Lutar pela terra! Lutar pela natureza! Lutar pelo meio ambiente. Lutar pelos pobres, marginalizados, vulnerabilizados e invisibilizados, como o Evangelho de hoje nos exorta, como seguidores e seguidoras deste Jesus. Na Festa de Cristo Rei, somos convocados por Jesus a levar adiante o Evangelho do poder-serviço, num compromisso de fé com a causa dos pequenos: “Em verdade eu vos digo que todas as vezes que fizestes isso a um dos menores de meus irmãos, foi a mim que o fizestes!” (Mt 25,40) A missão de Jesus está identificada com os pequenos, pobres e indefesos. Seu reinado é o do poder que se faz serviço aos anawins. Uma palavra hebraica, que significa “os pobres de Javé”, ou seja, os pobres de Deus. Pobres são aqueles desprovidos de bens materiais, que experimentam a dor, o sofrimento e a injustiça, por causa da sua condição de pequenez, fragilidade e dependência, explorados pelas estruturas opressoras e de morte.
O texto do Evangelho de hoje faz parte da literatura escatológica que, através de uma visão apocalíptica, mostra-nos como será o julgamento de Deus no final dos tempos. É uma das poucas vezes, em que o Novo Testamento descreve qual será o conteúdo do “juízo final”. Nesta visão, seremos julgados pela adesão de fé que tivemos ou não à Jesus. Fé comprometida com as mesmas causas d’Ele, e a sua pessoa concreta, presente nos mais pobres. Por isso, o julgamento será sobre a realização ou não de uma prática de amor e justiça em favor da libertação dos pobres e oprimidos. Esta é a prática central da fé, como ponto central de toda a atividade de Jesus: “devemos cumprir toda a justiça”. (Mt 3,15) Realizar plenamente a vontade de Deus e seu Projeto Salvador.
Não seremos cobrados pelas missas que “assistimos”, pelas comunhões que fizemos, pelas vezes que frequentamos os espaços das igrejas, orando, louvando, cumprindo preceitos morais religiosos. Embora isto seja significativo para alguns, não é o mais importante. Seremos cobrados por aquilo que fizemos ou deixamos de fazer de concreto na vivência da fé comprometida com as causas dos pequenos: “eu estava com fome e me destes de comer; eu estava com sede e me destes de beber; eu era estrangeiro e me recebestes em casa; eu estava nu e me vestistes; eu estava doente e cuidastes de mim; eu estava na prisão e fostes me visitar”. (Mt 25,35-36) Não são as palavras bonitas e de impacto ditas nos púlpitos das igrejas, nem as vestes suntuosas e desproporcionais de alguns padres e bispos, mas o seu compromisso com a vida dos pequenos que vai contar no julgamento final.

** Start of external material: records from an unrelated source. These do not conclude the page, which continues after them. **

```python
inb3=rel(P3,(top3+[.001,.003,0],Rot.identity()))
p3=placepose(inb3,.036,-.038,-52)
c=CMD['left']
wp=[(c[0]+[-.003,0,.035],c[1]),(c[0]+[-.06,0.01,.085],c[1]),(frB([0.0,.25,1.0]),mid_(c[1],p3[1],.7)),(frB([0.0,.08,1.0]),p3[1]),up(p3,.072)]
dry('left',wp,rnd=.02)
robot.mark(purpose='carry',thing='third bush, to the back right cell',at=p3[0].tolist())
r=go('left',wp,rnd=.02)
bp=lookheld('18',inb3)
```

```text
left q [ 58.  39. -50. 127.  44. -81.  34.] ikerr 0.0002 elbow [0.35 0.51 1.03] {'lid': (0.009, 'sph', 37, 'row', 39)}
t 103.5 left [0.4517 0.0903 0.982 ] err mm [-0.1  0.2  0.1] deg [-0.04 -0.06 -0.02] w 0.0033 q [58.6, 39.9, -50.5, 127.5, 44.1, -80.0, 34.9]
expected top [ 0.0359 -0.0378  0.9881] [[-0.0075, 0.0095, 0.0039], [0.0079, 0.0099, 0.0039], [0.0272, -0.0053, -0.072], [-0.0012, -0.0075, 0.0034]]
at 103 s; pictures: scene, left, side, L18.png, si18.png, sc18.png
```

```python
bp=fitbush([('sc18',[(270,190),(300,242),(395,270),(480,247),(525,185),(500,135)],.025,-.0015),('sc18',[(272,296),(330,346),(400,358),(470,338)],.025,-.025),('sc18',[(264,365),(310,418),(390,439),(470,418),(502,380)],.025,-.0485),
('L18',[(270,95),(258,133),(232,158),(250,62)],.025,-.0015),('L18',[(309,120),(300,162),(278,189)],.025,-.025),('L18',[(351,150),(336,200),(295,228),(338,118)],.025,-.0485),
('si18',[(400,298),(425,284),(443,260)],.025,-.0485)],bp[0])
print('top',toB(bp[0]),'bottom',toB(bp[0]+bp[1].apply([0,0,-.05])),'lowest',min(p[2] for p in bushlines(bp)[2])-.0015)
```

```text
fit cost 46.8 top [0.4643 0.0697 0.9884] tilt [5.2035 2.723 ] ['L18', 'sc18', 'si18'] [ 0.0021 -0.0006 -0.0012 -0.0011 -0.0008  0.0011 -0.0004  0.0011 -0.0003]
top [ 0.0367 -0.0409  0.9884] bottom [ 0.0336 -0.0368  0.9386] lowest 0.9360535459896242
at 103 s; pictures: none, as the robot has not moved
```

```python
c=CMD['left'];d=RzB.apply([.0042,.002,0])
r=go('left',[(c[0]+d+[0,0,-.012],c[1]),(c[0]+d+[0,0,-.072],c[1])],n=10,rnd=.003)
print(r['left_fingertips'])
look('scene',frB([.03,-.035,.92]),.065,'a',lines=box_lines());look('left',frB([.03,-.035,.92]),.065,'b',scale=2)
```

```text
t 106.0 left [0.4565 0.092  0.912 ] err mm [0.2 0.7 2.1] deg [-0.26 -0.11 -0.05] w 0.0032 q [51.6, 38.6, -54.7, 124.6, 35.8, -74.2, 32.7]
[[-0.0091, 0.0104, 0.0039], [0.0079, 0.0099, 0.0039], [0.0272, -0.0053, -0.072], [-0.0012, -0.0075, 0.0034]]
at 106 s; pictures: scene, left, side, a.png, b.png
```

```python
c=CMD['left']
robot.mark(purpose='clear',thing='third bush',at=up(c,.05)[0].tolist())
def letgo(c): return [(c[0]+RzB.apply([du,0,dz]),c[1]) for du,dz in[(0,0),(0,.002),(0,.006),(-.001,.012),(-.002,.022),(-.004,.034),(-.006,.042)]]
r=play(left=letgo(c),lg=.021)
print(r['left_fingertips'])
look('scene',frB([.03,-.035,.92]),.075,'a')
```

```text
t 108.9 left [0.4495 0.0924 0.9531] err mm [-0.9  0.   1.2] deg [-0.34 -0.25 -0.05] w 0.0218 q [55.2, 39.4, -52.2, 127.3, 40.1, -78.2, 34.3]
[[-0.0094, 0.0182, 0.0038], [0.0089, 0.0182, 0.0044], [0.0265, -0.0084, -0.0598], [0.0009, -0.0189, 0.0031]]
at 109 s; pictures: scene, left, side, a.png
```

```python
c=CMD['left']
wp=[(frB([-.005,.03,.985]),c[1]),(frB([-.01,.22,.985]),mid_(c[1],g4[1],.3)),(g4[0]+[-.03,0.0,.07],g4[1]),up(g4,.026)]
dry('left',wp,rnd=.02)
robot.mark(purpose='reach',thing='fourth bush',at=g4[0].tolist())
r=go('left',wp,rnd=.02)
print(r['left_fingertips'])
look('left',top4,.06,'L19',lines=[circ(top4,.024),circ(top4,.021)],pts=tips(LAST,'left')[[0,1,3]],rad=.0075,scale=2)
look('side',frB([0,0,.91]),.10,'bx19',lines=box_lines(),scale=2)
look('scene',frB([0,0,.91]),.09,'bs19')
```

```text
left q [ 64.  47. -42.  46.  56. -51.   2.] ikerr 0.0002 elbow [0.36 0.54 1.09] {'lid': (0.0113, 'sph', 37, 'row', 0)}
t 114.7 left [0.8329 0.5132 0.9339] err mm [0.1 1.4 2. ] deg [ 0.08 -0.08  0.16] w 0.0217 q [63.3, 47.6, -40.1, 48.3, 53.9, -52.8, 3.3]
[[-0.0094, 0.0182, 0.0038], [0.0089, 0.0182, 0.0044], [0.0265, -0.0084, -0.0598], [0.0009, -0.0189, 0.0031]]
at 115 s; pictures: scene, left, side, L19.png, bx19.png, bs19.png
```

Como diria nosso bispo Pedro, “os pobres nos evangelizam”. Serão eles o critério principal de nossa salvação, ou perdição: “estes irão para o castigo eterno, enquanto os justos irão para a vida eterna”. (Mt 25,46)
Francisco Carlos Machado Alves conhecido como Chico Machado, foi da Congregação do Santíssimo Redentor, os Redentorista, da província de São Paulo. Reside em São Felix do Araguaia no Mato Grosso e é agente de Pastoral na Prelazia de São Felix desde 1992. Sua atividade pastoral é junto aos povos indígenas da região: Xavante, Kayabi, Karajá, dentre outros. Mestre em Educação atua na formação continuada de professores Indígenas, nas escolas das respectivas aldeias.